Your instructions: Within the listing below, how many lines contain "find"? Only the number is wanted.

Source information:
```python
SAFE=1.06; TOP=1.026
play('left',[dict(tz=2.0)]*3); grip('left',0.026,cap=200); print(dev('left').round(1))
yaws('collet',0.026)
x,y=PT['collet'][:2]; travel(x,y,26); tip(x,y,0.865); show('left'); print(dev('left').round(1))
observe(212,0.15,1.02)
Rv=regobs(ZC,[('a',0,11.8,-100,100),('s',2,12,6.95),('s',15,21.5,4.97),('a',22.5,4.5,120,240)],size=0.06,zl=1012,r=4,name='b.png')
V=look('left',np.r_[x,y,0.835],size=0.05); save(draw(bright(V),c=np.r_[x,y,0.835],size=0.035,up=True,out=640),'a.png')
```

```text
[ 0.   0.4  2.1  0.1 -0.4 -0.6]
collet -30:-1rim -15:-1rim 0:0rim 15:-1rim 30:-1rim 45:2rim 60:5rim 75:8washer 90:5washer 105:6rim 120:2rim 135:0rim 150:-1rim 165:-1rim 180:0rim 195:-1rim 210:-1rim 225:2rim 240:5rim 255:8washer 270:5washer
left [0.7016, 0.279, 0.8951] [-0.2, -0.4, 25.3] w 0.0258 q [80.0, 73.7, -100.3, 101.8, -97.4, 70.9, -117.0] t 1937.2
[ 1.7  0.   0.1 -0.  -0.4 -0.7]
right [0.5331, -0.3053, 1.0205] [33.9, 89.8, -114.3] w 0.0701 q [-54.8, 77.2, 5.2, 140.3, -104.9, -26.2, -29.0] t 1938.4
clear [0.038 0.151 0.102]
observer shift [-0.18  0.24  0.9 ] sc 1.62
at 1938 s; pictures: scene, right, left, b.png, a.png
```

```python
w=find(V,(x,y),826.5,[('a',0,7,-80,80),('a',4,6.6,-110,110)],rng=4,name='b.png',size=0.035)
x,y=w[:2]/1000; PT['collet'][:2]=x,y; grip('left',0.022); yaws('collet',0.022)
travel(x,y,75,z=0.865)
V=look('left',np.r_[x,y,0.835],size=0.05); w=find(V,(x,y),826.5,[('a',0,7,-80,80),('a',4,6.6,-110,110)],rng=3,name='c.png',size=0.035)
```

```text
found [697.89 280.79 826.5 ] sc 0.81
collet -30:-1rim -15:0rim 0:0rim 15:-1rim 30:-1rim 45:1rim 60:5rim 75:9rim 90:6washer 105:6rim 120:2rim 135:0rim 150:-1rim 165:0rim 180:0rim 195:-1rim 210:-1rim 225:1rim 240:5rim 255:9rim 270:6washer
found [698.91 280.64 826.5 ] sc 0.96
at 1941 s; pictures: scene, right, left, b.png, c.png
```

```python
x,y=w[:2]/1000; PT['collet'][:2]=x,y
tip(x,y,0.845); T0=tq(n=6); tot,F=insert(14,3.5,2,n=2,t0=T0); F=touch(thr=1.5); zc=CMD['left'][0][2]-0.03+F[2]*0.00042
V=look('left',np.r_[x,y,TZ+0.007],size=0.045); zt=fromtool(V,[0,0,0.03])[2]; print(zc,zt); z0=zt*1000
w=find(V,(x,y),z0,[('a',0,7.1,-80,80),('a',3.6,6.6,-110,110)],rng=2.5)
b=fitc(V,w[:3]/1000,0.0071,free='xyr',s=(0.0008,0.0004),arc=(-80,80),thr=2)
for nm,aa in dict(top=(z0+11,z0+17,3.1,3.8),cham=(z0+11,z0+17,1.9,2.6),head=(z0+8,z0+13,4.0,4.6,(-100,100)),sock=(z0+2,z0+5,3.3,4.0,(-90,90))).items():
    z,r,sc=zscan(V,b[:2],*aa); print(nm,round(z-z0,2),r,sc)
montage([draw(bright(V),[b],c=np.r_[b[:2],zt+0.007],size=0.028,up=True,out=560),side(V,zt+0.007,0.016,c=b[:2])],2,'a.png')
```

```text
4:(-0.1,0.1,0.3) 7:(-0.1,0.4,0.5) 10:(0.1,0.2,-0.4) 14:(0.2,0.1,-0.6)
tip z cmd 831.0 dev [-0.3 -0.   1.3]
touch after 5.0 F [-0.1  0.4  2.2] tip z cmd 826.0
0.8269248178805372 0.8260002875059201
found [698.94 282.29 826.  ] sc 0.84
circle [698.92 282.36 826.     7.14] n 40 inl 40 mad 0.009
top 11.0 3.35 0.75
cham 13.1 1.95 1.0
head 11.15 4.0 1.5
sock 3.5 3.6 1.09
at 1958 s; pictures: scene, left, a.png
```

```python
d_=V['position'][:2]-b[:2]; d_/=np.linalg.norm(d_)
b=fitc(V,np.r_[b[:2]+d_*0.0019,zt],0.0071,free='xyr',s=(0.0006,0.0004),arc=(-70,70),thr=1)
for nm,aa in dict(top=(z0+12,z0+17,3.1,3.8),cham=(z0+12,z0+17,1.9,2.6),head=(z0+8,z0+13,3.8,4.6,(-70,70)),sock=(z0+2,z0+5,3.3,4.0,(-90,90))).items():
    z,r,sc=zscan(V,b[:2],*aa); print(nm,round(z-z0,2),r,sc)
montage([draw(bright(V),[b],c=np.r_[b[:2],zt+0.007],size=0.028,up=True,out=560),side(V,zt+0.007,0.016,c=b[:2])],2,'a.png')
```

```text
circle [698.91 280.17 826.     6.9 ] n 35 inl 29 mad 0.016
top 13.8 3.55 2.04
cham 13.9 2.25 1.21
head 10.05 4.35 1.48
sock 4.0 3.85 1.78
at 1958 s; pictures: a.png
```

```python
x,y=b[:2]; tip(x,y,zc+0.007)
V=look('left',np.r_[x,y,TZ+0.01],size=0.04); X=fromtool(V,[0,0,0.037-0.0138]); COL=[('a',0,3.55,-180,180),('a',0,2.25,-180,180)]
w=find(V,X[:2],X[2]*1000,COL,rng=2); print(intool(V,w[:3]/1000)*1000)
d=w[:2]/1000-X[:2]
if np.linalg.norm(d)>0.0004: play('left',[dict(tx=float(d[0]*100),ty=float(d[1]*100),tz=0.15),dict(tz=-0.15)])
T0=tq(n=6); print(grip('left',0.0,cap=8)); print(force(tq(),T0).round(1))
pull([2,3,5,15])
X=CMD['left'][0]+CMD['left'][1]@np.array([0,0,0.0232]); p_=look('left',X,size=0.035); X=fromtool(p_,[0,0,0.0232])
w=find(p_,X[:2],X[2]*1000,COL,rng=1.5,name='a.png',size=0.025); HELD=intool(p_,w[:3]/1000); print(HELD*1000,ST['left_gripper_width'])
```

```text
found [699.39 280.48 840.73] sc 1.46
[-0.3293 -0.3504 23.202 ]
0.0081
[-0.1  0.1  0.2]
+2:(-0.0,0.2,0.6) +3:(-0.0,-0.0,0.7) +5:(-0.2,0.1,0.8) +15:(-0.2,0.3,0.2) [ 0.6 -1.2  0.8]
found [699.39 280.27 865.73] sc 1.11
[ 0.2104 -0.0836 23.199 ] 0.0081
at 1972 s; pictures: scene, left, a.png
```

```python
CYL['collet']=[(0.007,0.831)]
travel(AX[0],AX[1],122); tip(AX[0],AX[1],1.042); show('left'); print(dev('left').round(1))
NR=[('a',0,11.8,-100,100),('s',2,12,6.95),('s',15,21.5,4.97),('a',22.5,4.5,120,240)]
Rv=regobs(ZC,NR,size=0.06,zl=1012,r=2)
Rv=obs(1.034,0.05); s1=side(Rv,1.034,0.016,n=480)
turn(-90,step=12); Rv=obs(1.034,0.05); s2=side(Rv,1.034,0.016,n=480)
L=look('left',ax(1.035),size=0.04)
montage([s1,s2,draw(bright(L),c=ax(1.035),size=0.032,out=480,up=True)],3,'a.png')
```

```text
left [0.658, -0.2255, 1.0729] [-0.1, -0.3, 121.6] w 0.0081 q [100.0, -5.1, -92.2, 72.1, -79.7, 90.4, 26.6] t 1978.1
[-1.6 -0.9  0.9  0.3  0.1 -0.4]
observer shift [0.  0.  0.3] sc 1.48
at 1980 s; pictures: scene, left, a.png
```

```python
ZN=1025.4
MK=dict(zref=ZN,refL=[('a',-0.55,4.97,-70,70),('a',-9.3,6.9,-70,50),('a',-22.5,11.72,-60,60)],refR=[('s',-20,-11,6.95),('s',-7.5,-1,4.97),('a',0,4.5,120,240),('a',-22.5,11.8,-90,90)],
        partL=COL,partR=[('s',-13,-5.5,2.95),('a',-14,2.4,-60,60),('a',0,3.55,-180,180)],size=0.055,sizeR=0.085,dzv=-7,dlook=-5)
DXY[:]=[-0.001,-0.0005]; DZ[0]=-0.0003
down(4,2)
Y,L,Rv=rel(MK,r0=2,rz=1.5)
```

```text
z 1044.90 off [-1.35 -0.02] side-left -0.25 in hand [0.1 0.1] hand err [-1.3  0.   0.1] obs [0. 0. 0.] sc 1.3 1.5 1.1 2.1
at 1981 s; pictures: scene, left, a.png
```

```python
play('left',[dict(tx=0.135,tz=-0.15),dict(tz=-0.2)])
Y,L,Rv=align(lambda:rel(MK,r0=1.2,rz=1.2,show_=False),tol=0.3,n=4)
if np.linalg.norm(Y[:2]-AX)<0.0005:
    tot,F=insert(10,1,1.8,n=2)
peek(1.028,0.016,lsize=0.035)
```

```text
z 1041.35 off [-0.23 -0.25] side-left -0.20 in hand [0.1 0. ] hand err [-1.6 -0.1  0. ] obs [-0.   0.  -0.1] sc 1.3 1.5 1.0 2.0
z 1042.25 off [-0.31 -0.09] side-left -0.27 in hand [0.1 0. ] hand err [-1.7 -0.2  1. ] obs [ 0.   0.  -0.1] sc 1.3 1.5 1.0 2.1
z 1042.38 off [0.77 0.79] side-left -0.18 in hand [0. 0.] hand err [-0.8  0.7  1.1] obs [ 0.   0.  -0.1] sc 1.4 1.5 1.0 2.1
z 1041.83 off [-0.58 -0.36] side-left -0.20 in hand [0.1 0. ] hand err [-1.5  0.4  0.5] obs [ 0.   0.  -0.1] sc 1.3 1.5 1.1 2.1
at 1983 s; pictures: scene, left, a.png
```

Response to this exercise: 5